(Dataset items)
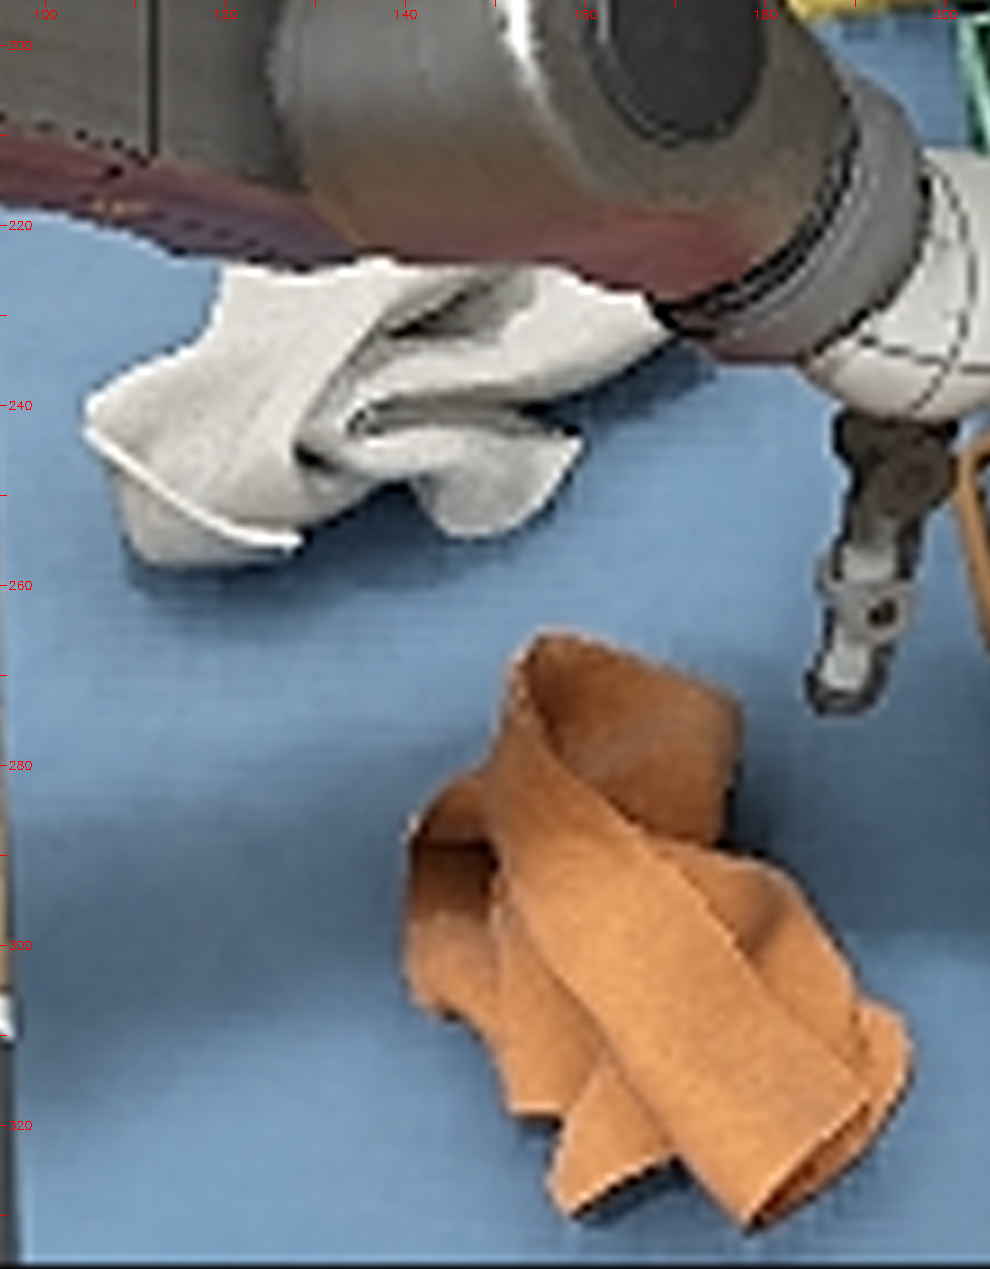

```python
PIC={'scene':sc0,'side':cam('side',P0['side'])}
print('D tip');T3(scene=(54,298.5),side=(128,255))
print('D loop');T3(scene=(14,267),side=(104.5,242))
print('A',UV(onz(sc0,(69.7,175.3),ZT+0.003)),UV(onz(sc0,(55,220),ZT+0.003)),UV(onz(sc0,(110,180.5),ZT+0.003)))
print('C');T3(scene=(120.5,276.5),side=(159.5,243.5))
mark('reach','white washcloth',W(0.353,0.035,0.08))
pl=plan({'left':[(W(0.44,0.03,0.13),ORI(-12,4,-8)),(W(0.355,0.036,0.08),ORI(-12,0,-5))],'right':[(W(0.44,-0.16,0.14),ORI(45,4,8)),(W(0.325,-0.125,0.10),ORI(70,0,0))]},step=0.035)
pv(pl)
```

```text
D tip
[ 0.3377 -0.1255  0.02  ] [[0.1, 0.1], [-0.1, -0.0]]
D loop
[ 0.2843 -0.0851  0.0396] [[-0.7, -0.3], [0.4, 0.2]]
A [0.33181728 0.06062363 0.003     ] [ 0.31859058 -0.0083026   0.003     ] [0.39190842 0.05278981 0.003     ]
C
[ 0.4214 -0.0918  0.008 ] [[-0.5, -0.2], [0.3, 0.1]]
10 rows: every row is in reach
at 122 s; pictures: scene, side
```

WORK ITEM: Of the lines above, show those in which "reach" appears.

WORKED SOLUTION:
mark('reach','white washcloth',W(0.353,0.035,0.08))
10 rows: every row is in reach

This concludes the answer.